На войне люди не просыпаются сами, по доброй воле. Дома проснешься и минут пять лежишь с открытыми глазами, думаешь: к кому сегодня из ребят сходить, что в школе учителю соврать, как бы поскладнее с химии смотаться и посмотреть «Чапаева» или «Мы из Кронштадта».
— Лейтенант! — орал ошалелым голосом ординарец командира полка. — Спишь тут, понимаешь! А фрицы в атаку идут. К подполковнику бегом!
Я протер глаза. И сразу не понял, во сне это или наяву. Кругом рвалась земля. Снаряды, мины, авиационные бомбы — все обрушилось на нас.
Я побежал по ходу сообщения вслед за ординарцем, поглядывая на небо. Двухмоторные «юнкерсы» входили в пике, включая оглушительные сирены. Видно было, как от них отрывались бомбы. Они увеличивались в размере и с ревом падали на людей, укрепившихся на кусочке этой земли. Откуда-то строчили пулеметы, и воздух был наполнен свистом летящих пуль.

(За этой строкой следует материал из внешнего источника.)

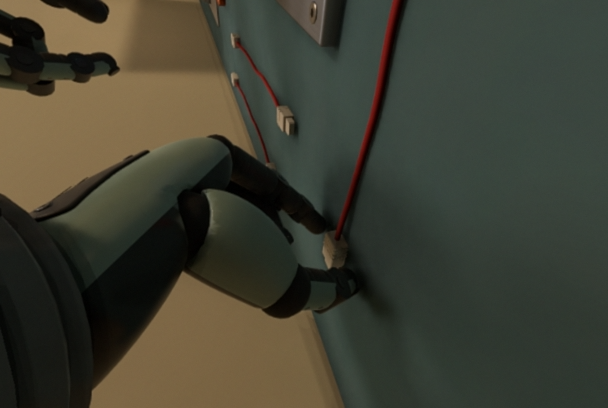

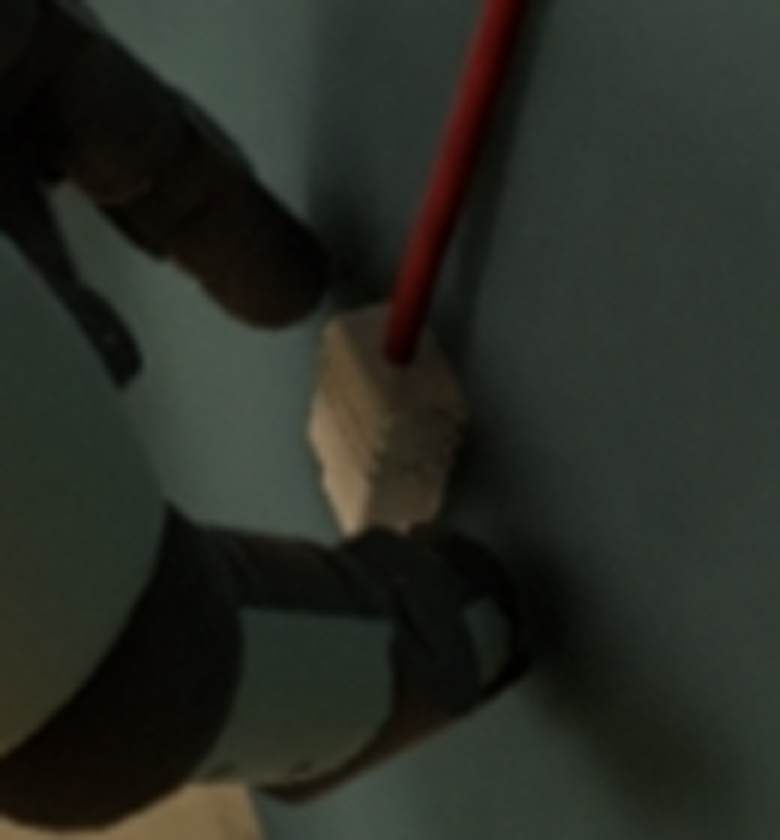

В небе появились два наших истребителя. Кто-то из солдат даже крикнул «ура!». Ястребки нарушили полет пикирующих «юнкерсов». Но тут же прилетели четыре «мессершмитта». Теперь глаза всех бойцов были прикованы к бою наших двух отважных летчиков.
То наши гнались за вражескими истребителями, то вдруг все менялось — «мессершмитты» уходили в пике и тут же возникали позади наших.